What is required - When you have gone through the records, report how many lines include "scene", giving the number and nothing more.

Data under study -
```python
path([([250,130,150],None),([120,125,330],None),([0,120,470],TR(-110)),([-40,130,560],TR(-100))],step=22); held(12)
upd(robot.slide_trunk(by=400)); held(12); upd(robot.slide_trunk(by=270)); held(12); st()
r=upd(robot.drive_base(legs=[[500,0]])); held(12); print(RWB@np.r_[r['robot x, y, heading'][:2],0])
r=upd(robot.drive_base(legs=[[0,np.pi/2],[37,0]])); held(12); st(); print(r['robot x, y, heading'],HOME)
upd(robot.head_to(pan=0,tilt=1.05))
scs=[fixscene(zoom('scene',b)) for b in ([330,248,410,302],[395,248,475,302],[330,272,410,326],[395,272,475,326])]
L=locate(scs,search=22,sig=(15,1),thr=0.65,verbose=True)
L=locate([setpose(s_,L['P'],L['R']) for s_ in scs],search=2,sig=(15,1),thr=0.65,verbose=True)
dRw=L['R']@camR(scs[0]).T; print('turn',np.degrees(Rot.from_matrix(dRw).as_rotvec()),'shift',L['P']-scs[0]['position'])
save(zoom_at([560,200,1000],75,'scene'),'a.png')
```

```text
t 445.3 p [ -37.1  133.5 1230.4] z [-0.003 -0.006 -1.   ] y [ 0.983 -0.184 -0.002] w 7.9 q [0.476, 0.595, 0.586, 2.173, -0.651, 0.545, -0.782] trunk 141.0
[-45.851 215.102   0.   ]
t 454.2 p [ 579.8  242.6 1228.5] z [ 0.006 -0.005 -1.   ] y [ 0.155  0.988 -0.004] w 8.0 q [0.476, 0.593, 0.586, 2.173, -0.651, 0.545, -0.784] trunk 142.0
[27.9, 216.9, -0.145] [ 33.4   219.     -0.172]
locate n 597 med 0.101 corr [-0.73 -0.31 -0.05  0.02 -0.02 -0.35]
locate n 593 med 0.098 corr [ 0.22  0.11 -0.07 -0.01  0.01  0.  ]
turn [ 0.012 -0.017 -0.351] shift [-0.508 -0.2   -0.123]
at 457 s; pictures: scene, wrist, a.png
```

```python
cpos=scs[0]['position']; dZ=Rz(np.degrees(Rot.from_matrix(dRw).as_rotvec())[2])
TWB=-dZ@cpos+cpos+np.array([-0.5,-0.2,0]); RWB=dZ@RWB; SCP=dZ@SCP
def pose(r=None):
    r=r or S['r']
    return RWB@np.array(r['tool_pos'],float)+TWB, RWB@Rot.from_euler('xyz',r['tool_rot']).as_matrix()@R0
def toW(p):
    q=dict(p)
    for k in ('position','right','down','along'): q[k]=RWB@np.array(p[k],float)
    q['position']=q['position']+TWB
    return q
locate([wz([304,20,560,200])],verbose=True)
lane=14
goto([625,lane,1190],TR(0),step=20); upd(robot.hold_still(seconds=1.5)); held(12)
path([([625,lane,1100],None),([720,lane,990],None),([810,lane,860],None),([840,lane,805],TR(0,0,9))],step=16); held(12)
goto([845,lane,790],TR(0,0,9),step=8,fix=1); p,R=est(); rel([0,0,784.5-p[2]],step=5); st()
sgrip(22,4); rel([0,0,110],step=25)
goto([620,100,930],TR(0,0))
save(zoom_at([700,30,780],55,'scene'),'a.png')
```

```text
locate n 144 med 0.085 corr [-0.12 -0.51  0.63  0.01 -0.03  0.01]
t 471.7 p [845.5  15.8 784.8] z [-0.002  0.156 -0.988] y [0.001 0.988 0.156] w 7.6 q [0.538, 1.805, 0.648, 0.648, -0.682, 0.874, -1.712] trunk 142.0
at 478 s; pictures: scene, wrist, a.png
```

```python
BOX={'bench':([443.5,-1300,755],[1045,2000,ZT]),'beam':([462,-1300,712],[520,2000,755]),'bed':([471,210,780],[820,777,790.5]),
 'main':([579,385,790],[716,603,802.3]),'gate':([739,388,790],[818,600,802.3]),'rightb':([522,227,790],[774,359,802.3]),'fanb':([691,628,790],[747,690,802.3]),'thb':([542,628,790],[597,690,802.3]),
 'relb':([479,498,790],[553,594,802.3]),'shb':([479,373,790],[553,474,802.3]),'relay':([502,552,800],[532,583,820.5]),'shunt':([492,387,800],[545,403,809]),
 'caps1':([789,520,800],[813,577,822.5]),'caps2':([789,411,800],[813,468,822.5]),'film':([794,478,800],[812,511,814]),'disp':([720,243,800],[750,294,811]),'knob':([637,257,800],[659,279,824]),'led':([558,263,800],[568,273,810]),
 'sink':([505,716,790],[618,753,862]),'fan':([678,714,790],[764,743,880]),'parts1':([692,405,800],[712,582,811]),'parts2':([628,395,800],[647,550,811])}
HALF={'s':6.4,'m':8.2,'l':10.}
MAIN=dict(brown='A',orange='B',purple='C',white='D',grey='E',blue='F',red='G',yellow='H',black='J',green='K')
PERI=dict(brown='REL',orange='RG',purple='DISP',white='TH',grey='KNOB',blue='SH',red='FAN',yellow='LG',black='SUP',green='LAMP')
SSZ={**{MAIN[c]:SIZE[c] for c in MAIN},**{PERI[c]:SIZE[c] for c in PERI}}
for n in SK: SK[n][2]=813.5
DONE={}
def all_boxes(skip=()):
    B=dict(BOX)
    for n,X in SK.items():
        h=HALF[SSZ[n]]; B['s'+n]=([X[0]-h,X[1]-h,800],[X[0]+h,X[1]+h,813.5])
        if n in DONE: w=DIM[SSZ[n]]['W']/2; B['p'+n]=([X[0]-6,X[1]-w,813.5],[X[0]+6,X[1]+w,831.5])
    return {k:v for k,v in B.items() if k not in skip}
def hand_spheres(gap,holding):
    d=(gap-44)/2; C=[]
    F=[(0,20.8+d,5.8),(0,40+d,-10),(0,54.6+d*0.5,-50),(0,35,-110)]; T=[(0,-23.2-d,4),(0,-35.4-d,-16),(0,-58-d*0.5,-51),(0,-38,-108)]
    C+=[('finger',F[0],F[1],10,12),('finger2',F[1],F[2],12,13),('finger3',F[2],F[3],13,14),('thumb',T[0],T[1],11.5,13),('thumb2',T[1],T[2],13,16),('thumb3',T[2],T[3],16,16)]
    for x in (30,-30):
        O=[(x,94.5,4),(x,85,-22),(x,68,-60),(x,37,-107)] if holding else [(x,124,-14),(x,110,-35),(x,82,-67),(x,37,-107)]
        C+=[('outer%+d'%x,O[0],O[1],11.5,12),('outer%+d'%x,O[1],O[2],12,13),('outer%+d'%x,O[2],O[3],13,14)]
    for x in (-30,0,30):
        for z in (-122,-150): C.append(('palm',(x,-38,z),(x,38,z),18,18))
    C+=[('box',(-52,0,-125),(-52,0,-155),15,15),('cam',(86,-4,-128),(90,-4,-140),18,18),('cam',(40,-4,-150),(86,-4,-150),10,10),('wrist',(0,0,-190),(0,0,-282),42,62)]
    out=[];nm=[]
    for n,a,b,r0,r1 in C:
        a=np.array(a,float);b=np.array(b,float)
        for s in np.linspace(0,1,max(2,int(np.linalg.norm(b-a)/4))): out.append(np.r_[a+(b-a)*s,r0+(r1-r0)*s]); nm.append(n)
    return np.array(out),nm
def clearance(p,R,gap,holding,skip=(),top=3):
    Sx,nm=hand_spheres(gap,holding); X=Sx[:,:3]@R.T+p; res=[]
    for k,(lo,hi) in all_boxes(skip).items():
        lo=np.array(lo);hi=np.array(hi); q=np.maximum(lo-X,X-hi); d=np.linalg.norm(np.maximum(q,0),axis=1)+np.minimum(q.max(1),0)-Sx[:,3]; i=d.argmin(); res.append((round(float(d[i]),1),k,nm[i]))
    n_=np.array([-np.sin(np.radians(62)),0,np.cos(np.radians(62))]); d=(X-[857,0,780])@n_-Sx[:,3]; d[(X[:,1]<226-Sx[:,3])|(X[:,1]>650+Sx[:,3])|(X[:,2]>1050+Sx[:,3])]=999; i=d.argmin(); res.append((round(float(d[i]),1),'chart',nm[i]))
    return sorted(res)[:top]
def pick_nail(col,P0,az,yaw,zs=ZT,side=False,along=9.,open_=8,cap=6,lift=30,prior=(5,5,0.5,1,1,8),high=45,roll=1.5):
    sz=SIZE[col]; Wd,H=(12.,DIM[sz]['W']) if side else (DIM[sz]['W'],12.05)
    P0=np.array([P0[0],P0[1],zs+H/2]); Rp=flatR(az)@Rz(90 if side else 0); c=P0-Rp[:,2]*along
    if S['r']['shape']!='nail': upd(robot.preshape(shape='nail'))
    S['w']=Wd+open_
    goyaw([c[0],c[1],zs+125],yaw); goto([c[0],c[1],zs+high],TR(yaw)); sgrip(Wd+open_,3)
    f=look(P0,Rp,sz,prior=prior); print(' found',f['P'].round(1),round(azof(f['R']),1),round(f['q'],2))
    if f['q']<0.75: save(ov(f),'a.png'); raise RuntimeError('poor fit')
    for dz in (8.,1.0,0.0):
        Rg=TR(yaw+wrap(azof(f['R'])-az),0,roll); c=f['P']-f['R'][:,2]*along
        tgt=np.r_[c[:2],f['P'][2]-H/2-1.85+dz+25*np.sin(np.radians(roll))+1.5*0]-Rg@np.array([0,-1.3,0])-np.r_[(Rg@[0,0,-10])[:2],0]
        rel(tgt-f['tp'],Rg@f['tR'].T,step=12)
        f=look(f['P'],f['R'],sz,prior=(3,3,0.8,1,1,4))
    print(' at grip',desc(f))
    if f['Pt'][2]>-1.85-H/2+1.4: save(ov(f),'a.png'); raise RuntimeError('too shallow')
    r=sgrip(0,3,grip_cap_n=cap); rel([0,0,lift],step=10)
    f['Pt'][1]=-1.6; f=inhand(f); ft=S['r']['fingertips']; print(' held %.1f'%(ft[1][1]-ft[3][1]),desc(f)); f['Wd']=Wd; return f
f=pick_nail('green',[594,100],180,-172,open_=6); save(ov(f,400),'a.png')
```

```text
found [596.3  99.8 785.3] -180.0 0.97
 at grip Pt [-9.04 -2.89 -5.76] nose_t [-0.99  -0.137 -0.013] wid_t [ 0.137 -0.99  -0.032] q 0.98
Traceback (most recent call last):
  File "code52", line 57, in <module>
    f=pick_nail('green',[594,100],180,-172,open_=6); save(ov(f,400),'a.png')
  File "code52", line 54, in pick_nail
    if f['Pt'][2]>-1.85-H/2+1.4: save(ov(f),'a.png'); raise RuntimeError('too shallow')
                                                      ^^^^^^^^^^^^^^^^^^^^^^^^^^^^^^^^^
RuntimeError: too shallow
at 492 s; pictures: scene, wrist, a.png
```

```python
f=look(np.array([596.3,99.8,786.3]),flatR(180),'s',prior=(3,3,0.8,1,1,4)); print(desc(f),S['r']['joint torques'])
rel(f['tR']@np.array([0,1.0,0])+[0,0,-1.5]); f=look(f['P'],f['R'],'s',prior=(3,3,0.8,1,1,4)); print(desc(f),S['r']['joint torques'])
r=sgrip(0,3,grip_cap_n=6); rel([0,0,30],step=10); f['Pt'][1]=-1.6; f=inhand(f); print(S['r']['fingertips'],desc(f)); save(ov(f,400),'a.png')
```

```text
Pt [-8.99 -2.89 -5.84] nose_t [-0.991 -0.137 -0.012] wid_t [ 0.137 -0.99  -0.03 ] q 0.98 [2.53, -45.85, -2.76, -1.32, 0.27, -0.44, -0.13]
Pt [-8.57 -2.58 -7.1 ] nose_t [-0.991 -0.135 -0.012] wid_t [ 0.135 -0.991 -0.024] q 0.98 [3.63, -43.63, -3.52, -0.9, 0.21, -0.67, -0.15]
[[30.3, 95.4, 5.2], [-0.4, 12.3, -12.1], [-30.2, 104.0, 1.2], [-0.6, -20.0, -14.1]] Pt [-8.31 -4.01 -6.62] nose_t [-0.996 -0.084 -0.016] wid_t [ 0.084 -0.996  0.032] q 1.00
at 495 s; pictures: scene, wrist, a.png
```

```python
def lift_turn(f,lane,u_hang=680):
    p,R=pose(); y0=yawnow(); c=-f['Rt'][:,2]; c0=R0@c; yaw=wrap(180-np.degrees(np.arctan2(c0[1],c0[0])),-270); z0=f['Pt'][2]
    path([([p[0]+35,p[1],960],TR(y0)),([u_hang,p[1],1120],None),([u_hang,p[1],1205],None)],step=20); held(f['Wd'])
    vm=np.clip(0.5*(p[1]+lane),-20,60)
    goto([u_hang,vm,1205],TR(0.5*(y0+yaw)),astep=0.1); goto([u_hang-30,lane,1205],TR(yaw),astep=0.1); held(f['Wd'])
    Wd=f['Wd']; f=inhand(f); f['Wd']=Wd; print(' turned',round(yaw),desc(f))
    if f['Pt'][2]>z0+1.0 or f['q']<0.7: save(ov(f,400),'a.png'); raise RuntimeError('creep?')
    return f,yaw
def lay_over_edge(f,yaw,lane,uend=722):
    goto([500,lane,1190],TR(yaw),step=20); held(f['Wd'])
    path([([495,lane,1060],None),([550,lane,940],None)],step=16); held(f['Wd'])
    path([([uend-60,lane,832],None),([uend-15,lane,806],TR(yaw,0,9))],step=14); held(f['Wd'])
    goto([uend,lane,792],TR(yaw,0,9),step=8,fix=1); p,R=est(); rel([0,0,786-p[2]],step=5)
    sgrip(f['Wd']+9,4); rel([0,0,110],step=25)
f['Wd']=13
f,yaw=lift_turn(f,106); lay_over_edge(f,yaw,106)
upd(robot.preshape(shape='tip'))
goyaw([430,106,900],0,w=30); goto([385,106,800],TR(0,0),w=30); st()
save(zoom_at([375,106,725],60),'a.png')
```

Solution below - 7